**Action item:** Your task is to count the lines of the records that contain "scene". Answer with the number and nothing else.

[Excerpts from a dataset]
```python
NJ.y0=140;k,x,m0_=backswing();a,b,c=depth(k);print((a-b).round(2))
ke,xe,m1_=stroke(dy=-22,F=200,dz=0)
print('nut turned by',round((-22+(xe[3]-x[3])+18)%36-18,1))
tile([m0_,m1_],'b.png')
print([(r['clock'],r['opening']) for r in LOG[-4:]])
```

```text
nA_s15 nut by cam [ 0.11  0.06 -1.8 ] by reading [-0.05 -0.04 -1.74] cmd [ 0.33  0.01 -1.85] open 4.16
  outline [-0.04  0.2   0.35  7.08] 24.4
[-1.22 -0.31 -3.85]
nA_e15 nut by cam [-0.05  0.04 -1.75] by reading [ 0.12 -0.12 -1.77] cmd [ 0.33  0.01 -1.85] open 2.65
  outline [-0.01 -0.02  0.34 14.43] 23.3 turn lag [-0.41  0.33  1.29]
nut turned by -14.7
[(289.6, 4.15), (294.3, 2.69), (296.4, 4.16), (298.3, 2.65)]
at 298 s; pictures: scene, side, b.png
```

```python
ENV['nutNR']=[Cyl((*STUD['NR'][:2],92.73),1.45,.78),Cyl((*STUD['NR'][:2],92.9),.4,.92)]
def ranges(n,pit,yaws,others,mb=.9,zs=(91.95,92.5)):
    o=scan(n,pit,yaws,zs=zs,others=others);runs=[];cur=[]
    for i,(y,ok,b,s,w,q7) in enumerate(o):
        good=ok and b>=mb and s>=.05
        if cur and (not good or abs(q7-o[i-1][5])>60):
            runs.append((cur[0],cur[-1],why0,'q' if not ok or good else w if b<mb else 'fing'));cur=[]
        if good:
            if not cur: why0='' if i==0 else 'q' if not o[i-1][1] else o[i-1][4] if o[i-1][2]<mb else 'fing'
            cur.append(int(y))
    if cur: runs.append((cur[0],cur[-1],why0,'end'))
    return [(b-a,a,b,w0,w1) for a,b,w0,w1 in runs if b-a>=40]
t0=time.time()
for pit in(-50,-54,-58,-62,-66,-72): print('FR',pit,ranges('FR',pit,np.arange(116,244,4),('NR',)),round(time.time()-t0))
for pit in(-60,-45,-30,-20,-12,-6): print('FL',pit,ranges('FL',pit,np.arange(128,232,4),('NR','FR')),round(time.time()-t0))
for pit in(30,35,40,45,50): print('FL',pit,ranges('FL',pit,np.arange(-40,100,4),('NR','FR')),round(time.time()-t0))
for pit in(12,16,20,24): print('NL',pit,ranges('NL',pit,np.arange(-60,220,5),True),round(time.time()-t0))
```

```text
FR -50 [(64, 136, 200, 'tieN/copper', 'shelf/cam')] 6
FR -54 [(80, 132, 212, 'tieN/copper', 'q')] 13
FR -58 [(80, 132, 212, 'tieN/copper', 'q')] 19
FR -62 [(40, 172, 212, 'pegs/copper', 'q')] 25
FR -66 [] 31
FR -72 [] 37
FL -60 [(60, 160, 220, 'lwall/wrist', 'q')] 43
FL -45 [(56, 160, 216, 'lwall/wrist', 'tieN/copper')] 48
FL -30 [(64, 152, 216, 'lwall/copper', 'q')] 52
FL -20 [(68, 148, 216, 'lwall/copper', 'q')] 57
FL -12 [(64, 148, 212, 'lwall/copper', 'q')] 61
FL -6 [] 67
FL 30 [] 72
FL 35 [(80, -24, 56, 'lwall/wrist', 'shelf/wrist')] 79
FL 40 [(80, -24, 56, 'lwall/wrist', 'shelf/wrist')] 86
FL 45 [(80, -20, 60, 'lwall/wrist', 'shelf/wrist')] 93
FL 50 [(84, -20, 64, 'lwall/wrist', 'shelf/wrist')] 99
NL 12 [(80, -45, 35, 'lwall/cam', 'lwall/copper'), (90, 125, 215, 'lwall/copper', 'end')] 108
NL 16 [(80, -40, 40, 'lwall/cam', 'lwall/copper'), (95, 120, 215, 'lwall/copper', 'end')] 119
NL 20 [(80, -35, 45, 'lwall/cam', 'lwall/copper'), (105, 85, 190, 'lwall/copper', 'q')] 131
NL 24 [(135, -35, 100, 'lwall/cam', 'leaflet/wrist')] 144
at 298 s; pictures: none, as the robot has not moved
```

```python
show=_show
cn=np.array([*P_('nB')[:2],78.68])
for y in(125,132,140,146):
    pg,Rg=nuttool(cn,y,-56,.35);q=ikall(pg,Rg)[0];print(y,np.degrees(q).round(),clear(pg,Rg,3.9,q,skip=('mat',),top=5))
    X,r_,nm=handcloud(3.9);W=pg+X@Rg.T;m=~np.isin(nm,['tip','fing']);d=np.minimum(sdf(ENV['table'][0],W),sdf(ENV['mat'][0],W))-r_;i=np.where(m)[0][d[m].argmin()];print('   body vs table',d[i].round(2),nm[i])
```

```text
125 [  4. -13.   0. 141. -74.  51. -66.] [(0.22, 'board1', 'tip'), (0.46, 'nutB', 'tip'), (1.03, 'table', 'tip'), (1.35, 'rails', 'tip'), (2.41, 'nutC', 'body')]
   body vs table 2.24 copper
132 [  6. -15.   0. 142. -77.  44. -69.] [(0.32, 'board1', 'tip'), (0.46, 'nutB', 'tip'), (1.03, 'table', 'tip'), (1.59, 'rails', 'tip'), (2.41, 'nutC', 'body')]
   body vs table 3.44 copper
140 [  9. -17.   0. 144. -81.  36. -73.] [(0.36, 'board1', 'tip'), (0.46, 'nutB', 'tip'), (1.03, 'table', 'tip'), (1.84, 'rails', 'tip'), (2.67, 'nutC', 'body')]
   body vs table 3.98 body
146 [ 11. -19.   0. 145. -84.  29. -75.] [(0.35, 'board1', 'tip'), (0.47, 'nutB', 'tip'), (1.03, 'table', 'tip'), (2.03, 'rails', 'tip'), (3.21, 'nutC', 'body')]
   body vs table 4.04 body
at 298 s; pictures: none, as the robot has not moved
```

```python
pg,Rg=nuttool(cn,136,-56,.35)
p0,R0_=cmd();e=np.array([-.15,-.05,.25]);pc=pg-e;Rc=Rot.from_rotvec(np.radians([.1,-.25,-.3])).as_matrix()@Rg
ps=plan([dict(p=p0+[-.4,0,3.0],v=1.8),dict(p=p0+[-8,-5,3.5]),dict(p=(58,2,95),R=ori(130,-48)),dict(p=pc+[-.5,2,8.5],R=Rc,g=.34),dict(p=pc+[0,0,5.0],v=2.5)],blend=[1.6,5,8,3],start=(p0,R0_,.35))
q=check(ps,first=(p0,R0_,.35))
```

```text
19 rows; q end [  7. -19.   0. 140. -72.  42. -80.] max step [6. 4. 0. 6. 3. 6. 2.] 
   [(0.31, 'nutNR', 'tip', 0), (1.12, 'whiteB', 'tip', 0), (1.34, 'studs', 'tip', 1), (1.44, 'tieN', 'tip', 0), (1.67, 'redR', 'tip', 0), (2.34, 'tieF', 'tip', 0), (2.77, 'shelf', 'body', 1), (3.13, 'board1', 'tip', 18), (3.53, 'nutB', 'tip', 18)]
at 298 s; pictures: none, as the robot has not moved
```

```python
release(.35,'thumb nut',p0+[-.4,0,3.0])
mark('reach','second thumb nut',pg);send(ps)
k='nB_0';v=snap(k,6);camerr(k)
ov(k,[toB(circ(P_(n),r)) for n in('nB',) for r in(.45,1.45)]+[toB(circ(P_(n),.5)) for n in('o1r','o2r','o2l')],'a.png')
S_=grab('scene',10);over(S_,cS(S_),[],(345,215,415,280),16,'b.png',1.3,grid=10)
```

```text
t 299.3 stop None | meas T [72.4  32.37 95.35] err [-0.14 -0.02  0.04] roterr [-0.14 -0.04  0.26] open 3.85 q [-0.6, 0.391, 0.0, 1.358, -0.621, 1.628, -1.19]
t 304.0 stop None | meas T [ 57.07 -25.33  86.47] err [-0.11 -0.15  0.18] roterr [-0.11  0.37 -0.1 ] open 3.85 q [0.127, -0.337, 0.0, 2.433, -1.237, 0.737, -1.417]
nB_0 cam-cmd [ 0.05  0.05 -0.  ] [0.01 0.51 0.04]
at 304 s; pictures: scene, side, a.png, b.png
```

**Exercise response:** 3